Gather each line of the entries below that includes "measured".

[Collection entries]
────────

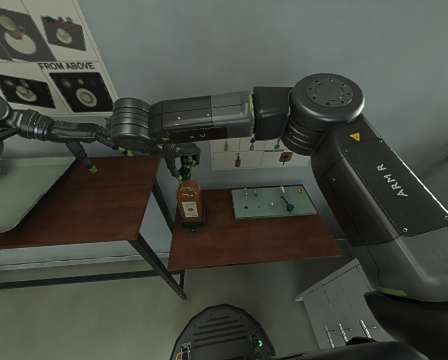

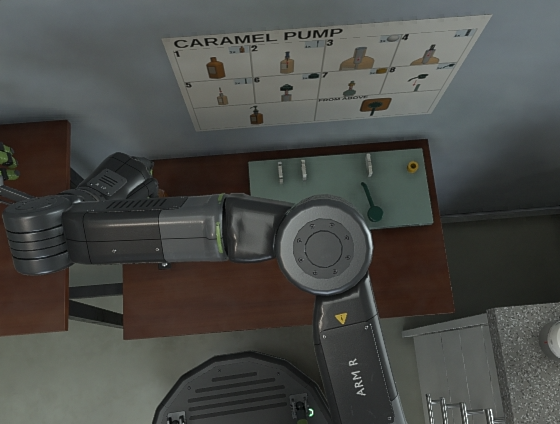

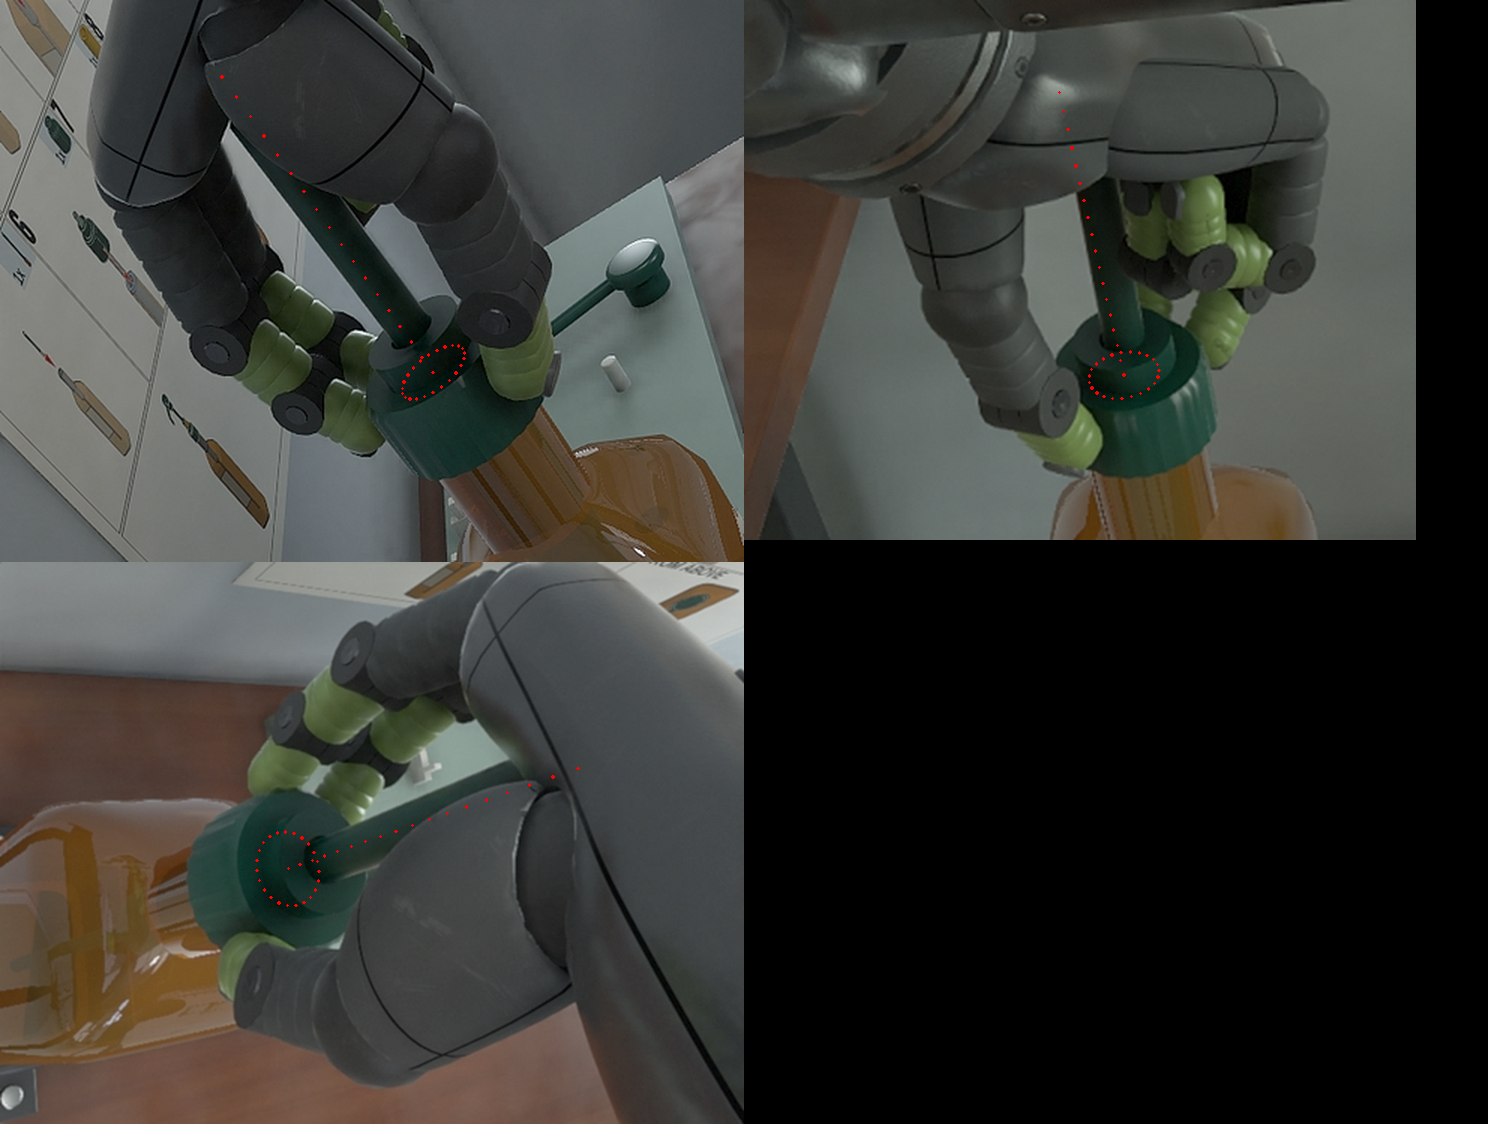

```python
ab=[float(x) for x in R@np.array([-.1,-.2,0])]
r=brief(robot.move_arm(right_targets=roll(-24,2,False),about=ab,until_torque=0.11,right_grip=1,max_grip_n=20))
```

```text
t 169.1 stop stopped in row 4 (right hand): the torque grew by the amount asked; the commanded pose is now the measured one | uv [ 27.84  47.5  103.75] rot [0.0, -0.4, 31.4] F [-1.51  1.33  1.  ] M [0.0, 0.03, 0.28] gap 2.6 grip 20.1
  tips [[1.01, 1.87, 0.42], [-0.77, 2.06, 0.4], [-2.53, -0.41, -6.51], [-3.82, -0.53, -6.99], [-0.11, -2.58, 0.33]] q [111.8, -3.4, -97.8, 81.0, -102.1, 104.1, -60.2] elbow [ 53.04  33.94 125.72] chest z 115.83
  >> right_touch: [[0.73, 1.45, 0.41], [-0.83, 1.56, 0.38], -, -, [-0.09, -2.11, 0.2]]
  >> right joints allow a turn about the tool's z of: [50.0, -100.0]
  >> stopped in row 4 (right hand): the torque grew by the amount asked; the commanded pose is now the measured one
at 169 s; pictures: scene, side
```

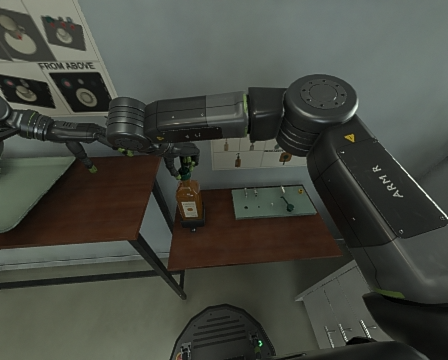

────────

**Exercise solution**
t 169.1 stop stopped in row 4 (right hand): the torque grew by the amount asked; the commanded pose is now the measured one | uv [ 27.84  47.5  103.75] rot [0.0, -0.4, 31.4] F [-1.51  1.33  1.  ] M [0.0, 0.03, 0.28] gap 2.6 grip 20.1
  >> stopped in row 4 (right hand): the torque grew by the amount asked; the commanded pose is now the measured one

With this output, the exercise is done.